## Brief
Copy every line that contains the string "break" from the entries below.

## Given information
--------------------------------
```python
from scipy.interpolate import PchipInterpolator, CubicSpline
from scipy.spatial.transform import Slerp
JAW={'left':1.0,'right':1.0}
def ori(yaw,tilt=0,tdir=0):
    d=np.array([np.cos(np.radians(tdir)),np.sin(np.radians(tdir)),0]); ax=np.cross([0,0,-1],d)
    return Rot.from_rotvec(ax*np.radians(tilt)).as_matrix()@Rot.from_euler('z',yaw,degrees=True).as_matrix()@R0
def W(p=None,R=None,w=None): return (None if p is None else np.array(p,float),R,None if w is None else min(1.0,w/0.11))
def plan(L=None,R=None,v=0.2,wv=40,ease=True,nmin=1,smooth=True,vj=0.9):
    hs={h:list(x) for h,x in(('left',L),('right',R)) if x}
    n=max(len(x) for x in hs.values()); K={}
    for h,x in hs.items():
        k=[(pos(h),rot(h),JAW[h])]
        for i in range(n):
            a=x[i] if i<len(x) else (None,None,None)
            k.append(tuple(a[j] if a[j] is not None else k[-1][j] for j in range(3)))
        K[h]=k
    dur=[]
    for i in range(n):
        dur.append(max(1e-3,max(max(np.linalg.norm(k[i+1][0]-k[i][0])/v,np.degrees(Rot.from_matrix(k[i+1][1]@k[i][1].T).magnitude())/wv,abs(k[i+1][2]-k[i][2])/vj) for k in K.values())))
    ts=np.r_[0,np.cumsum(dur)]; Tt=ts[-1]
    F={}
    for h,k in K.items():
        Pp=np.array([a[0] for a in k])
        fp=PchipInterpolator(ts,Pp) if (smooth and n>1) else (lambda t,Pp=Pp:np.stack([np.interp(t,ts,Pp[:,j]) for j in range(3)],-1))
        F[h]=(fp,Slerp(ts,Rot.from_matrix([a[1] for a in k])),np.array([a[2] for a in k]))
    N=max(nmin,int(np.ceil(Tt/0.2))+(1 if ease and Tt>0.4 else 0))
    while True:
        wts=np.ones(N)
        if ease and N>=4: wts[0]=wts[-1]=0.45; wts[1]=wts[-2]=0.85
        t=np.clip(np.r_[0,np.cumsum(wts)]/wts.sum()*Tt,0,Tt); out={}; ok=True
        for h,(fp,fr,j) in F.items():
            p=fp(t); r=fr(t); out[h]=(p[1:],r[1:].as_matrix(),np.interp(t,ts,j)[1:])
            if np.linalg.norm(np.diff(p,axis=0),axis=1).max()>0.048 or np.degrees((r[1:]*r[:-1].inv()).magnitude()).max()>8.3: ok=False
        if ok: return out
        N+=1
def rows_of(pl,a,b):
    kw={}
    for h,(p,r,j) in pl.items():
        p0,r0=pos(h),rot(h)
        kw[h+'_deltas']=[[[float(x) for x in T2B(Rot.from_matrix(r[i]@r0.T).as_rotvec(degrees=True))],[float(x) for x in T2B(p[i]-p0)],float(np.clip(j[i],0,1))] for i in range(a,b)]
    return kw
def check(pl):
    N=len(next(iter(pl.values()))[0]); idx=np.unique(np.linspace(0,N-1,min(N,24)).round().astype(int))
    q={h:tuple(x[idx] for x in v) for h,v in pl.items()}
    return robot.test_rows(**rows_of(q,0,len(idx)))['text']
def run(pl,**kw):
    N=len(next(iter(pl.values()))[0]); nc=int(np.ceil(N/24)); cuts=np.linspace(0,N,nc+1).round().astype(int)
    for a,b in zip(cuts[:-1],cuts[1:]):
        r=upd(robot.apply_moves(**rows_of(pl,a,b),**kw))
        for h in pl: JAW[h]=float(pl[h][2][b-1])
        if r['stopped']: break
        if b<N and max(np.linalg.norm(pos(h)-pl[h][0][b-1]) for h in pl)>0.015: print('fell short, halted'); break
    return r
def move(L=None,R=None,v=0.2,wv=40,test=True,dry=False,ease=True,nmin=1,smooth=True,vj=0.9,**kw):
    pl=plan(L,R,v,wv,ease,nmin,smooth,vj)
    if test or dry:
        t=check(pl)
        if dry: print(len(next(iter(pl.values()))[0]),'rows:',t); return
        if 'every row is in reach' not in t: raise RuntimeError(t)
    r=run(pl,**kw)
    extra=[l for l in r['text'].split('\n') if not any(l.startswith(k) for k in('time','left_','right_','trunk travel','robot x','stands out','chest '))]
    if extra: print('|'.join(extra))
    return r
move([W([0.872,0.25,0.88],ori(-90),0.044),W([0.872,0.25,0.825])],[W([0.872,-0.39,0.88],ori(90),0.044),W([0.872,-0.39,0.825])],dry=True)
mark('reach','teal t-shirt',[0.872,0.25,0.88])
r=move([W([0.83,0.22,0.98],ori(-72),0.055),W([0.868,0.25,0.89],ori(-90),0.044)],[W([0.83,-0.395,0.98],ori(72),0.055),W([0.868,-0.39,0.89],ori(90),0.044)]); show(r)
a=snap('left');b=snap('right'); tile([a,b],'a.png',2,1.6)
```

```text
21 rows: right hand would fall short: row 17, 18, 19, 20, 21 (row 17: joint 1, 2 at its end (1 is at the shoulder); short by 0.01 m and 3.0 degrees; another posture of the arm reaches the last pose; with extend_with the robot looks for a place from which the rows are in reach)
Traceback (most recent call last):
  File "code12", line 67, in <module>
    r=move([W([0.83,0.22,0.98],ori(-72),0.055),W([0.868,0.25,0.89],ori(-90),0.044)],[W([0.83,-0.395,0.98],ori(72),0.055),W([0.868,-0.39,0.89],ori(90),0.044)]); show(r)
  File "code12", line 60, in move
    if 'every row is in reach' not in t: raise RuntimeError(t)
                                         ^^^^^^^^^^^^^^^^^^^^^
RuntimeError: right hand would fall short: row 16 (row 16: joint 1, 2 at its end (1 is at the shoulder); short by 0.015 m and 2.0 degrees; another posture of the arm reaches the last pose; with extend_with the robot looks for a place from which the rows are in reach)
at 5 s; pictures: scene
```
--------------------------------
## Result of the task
        if r['stopped']: break
        if b<N and max(np.linalg.norm(pos(h)-pl[h][0][b-1]) for h in pl)>0.015: print('fell short, halted'); break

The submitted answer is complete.